At first it was nothing fancy. Just a gathering of people, still bereaved, some perhaps still not quite believing he was gone—Brett was supposed to be married that June, not memorialized. They fished, sure. About 40 boats showed up, but really the tournament turned into one big party, as cathartic as any Irish wake, at a nearby bar.

The tournament has evolved over the years. A silent auction was added to raise more money. There are shirts and hats and visors and bumper stickers for sale now. Participation has grown steadily to more than 50 boats, and the Calcuttas and prize money have as well. The young men who populated that first tourney have grown too. They’ve gotten married and had kids. Lots of kids. With more on the way. It felt to me like every woman at the 2011 reception was not only pregnant but chasing around a four-year-old while daddy bounced the two-year-old in his arms. And that once-raucous party after the fishing is done? Understandably it’s turned more family friendly too, with a children’s face painter on the docks and a bouncy castle set up in the parking lot to keep the tots entertained while the men are out to sea.

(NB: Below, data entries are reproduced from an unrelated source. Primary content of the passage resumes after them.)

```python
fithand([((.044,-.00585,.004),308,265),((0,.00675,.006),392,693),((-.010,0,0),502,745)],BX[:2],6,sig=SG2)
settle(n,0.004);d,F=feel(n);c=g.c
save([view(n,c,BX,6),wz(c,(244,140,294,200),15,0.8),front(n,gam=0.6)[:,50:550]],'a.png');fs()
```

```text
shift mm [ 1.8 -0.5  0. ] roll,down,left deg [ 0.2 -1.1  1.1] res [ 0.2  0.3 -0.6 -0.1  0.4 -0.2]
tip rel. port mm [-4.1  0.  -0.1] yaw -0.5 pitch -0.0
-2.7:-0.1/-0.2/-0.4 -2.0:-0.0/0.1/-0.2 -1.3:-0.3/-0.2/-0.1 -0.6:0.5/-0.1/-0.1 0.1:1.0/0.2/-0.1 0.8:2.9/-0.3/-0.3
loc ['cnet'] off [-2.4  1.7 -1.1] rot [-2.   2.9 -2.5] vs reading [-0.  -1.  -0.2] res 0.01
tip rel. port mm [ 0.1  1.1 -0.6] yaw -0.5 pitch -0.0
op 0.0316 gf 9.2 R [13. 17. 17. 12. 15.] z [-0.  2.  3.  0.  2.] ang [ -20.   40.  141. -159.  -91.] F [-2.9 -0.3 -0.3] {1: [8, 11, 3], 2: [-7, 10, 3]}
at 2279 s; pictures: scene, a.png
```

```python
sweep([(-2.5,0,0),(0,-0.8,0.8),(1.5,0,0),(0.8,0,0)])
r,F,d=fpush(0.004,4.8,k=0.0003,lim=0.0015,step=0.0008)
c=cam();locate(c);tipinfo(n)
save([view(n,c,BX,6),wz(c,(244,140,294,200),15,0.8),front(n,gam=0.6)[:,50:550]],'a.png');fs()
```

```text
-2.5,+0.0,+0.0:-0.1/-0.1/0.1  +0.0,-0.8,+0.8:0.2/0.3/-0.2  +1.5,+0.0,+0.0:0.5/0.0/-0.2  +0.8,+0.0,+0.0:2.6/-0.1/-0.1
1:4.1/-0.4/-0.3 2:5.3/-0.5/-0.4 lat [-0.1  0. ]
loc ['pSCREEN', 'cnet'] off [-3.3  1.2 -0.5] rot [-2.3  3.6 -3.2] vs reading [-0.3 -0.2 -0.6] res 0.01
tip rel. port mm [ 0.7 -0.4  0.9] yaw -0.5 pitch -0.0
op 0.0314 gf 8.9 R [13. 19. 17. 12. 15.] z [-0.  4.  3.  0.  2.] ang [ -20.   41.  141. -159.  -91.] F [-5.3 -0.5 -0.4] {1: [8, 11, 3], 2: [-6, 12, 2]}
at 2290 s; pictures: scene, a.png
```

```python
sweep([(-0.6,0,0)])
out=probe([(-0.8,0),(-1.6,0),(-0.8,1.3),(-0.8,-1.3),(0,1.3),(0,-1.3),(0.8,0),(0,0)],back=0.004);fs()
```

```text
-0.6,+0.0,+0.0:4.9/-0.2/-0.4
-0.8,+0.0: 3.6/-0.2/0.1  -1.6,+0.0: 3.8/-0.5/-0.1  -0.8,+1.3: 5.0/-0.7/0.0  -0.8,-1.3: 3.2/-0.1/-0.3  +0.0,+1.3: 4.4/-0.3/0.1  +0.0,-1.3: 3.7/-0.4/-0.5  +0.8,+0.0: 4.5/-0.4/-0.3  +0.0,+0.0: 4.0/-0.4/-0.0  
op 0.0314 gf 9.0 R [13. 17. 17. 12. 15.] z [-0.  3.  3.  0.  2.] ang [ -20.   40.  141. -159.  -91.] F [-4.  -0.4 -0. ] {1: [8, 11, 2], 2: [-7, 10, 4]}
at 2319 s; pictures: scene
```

I accompanied DellaSalla out on his 44-foot Henriques convertible Andiamo at this year’s tournament. The captain took out a trusted—if motley—crew. Brett’s younger brother Yuriah was onboard. A vice president at a prestigious Wall Street firm, he’s all hard angles and quick-witted comebacks. Then there was Brett’s massive and supremely tanned brother-in-law Jon Ortlieb, a former college football player who was up from Florida. Two mates, Joe Kraft and Mike Mahieu, were there. Joe has a perpetual gleam in his eye like he’s about to tell you the best joke you’ve ever heard. Meanwhile Mike comes off like your standard Jersey Shore fisherman with tattoos and fishing slang, until he plops down next to you and starts rattling off the things he’s read lately. Last there’s Yuriah’s father-in-law Richard Mercurio. A bit older than the rest, he mostly looks on quietly, but he’s quick with a smile and handy with a rod. Despite the superficial disparities, the crew worked easily and capably together, cracking wise and gassing beers, talking about the things men talk about when they’re miles away from women and land. The action was good too. Plenty of sharks were biting, particularly after the scallop boats came by and churned up the ocean floor. But there was no winning mako pulled aboard Andiamo this year. That honor went to a boat that has won this tourney before. But it didn’t seem to matter to DellaSalla (too much) back at the docks that night, where, surrounded by Brett’s family and friends, he doled out awards and made a speech on his departed friend’s behalf and in turn was feted by Brett’s mother Judy, for all the work he has done to preserve her son’s memory. Everyone should have a friend like Art DellaSalla.

When the speeches ended the deejay cued the music back up as little girls and their mothers filled up the dance floor. Others milled around, talking and sipping cold beer, not quite ready to leave—after all, it’s not often you get this many good friends and family in one place at the same time. And from the speakers, Ben E. King’s paradoxically desperate but reassuring baritone permeated the warm night air:

“If the sky that we look upon/should tumble and fall/and the mountains should crumble to the sea/I won’t cry, I won’t cry/No I won’t shed a tear/just as long as you stand, stand by me.”

As the last streaks of golden, late-spring light faded to soft purple on the horizon, one thing was clear: Brett is gone, but ten years later somehow he’s managed to get everyone safely back down the mountain.